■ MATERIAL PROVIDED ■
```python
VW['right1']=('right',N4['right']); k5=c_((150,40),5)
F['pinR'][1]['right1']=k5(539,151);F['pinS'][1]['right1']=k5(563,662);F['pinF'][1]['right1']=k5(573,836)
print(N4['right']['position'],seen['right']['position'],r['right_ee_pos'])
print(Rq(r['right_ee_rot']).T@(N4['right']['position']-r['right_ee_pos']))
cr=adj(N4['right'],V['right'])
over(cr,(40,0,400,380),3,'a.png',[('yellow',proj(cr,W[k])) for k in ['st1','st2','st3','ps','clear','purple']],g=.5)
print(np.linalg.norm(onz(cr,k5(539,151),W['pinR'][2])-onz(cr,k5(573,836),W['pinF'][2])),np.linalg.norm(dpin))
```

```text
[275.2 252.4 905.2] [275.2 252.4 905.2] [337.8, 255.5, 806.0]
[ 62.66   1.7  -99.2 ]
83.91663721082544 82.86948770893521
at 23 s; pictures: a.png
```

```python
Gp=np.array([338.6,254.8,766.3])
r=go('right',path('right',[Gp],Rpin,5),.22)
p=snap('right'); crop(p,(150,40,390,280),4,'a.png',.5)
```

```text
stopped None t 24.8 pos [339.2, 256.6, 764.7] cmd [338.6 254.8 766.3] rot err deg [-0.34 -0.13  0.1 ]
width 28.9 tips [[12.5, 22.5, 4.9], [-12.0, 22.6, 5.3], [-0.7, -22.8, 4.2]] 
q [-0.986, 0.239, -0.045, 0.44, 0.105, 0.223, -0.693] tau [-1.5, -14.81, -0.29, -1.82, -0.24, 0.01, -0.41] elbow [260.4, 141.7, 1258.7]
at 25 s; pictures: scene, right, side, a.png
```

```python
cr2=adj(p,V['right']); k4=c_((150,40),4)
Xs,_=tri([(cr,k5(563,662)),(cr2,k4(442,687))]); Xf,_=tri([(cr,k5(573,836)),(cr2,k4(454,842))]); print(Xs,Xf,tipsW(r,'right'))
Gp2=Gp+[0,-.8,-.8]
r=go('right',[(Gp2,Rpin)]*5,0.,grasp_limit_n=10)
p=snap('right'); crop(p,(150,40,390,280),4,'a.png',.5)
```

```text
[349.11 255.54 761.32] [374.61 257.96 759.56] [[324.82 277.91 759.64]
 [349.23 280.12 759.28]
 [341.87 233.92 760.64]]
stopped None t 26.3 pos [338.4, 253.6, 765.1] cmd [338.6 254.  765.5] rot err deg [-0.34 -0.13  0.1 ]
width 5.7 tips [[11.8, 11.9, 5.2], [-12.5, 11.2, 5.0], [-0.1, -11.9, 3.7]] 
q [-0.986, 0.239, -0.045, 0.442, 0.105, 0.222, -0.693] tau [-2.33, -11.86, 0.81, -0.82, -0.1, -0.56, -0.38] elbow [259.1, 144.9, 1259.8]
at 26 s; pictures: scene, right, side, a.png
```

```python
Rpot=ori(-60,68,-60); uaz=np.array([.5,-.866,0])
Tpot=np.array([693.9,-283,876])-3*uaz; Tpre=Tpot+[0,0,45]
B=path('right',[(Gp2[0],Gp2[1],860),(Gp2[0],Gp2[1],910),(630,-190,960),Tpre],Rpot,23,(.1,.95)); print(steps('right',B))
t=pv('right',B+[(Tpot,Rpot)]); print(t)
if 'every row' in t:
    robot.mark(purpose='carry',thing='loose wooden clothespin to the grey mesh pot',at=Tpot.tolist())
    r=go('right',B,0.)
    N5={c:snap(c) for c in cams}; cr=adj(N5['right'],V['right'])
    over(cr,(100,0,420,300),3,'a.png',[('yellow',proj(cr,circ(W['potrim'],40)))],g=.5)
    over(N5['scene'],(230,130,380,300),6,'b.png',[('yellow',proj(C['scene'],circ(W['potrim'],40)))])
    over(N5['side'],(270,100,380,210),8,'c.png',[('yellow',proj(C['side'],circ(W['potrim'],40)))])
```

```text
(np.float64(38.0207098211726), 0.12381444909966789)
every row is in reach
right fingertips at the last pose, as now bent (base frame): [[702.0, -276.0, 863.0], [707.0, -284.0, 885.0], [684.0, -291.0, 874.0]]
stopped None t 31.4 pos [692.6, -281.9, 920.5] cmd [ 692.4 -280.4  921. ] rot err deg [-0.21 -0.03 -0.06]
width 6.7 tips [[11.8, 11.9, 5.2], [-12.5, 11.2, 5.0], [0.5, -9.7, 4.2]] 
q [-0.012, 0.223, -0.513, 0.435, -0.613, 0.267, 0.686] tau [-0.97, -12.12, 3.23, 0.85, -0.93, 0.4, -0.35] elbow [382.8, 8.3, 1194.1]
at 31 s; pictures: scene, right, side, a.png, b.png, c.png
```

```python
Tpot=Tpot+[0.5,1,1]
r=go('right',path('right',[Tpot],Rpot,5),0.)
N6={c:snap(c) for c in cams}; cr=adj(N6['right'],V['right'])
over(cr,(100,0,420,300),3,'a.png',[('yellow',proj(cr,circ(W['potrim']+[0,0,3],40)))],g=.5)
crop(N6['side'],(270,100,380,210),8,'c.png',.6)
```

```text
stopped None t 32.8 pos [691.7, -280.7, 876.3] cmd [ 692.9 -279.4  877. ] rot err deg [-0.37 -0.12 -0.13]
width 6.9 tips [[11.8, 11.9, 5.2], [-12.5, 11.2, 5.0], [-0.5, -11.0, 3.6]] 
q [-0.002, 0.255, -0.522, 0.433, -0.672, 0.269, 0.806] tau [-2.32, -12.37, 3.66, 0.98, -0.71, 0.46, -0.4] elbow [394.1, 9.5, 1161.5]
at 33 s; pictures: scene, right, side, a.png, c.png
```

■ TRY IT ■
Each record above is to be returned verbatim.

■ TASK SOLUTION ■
```python
VW['right1']=('right',N4['right']); k5=c_((150,40),5)
F['pinR'][1]['right1']=k5(539,151);F['pinS'][1]['right1']=k5(563,662);F['pinF'][1]['right1']=k5(573,836)
print(N4['right']['position'],seen['right']['position'],r['right_ee_pos'])
print(Rq(r['right_ee_rot']).T@(N4['right']['position']-r['right_ee_pos']))
cr=adj(N4['right'],V['right'])
over(cr,(40,0,400,380),3,'a.png',[('yellow',proj(cr,W[k])) for k in ['st1','st2','st3','ps','clear','purple']],g=.5)
print(np.linalg.norm(onz(cr,k5(539,151),W['pinR'][2])-onz(cr,k5(573,836),W['pinF'][2])),np.linalg.norm(dpin))
```

```text
[275.2 252.4 905.2] [275.2 252.4 905.2] [337.8, 255.5, 806.0]
[ 62.66   1.7  -99.2 ]
83.91663721082544 82.86948770893521
at 23 s; pictures: a.png
```

```python
Gp=np.array([338.6,254.8,766.3])
r=go('right',path('right',[Gp],Rpin,5),.22)
p=snap('right'); crop(p,(150,40,390,280),4,'a.png',.5)
```

```text
stopped None t 24.8 pos [339.2, 256.6, 764.7] cmd [338.6 254.8 766.3] rot err deg [-0.34 -0.13  0.1 ]
width 28.9 tips [[12.5, 22.5, 4.9], [-12.0, 22.6, 5.3], [-0.7, -22.8, 4.2]] 
q [-0.986, 0.239, -0.045, 0.44, 0.105, 0.223, -0.693] tau [-1.5, -14.81, -0.29, -1.82, -0.24, 0.01, -0.41] elbow [260.4, 141.7, 1258.7]
at 25 s; pictures: scene, right, side, a.png
```

```python
cr2=adj(p,V['right']); k4=c_((150,40),4)
Xs,_=tri([(cr,k5(563,662)),(cr2,k4(442,687))]); Xf,_=tri([(cr,k5(573,836)),(cr2,k4(454,842))]); print(Xs,Xf,tipsW(r,'right'))
Gp2=Gp+[0,-.8,-.8]
r=go('right',[(Gp2,Rpin)]*5,0.,grasp_limit_n=10)
p=snap('right'); crop(p,(150,40,390,280),4,'a.png',.5)
```

```text
[349.11 255.54 761.32] [374.61 257.96 759.56] [[324.82 277.91 759.64]
 [349.23 280.12 759.28]
 [341.87 233.92 760.64]]
stopped None t 26.3 pos [338.4, 253.6, 765.1] cmd [338.6 254.  765.5] rot err deg [-0.34 -0.13  0.1 ]
width 5.7 tips [[11.8, 11.9, 5.2], [-12.5, 11.2, 5.0], [-0.1, -11.9, 3.7]] 
q [-0.986, 0.239, -0.045, 0.442, 0.105, 0.222, -0.693] tau [-2.33, -11.86, 0.81, -0.82, -0.1, -0.56, -0.38] elbow [259.1, 144.9, 1259.8]
at 26 s; pictures: scene, right, side, a.png
```

```python
Rpot=ori(-60,68,-60); uaz=np.array([.5,-.866,0])
Tpot=np.array([693.9,-283,876])-3*uaz; Tpre=Tpot+[0,0,45]
B=path('right',[(Gp2[0],Gp2[1],860),(Gp2[0],Gp2[1],910),(630,-190,960),Tpre],Rpot,23,(.1,.95)); print(steps('right',B))
t=pv('right',B+[(Tpot,Rpot)]); print(t)
if 'every row' in t:
    robot.mark(purpose='carry',thing='loose wooden clothespin to the grey mesh pot',at=Tpot.tolist())
    r=go('right',B,0.)
    N5={c:snap(c) for c in cams}; cr=adj(N5['right'],V['right'])
    over(cr,(100,0,420,300),3,'a.png',[('yellow',proj(cr,circ(W['potrim'],40)))],g=.5)
    over(N5['scene'],(230,130,380,300),6,'b.png',[('yellow',proj(C['scene'],circ(W['potrim'],40)))])
    over(N5['side'],(270,100,380,210),8,'c.png',[('yellow',proj(C['side'],circ(W['potrim'],40)))])
```

```text
(np.float64(38.0207098211726), 0.12381444909966789)
every row is in reach
right fingertips at the last pose, as now bent (base frame): [[702.0, -276.0, 863.0], [707.0, -284.0, 885.0], [684.0, -291.0, 874.0]]
stopped None t 31.4 pos [692.6, -281.9, 920.5] cmd [ 692.4 -280.4  921. ] rot err deg [-0.21 -0.03 -0.06]
width 6.7 tips [[11.8, 11.9, 5.2], [-12.5, 11.2, 5.0], [0.5, -9.7, 4.2]] 
q [-0.012, 0.223, -0.513, 0.435, -0.613, 0.267, 0.686] tau [-0.97, -12.12, 3.23, 0.85, -0.93, 0.4, -0.35] elbow [382.8, 8.3, 1194.1]
at 31 s; pictures: scene, right, side, a.png, b.png, c.png
```

```python
Tpot=Tpot+[0.5,1,1]
r=go('right',path('right',[Tpot],Rpot,5),0.)
N6={c:snap(c) for c in cams}; cr=adj(N6['right'],V['right'])
over(cr,(100,0,420,300),3,'a.png',[('yellow',proj(cr,circ(W['potrim']+[0,0,3],40)))],g=.5)
crop(N6['side'],(270,100,380,210),8,'c.png',.6)
```

```text
stopped None t 32.8 pos [691.7, -280.7, 876.3] cmd [ 692.9 -279.4  877. ] rot err deg [-0.37 -0.12 -0.13]
width 6.9 tips [[11.8, 11.9, 5.2], [-12.5, 11.2, 5.0], [-0.5, -11.0, 3.6]] 
q [-0.002, 0.255, -0.522, 0.433, -0.672, 0.269, 0.806] tau [-2.32, -12.37, 3.66, 0.98, -0.71, 0.46, -0.4] elbow [394.1, 9.5, 1161.5]
at 33 s; pictures: scene, right, side, a.png, c.png
```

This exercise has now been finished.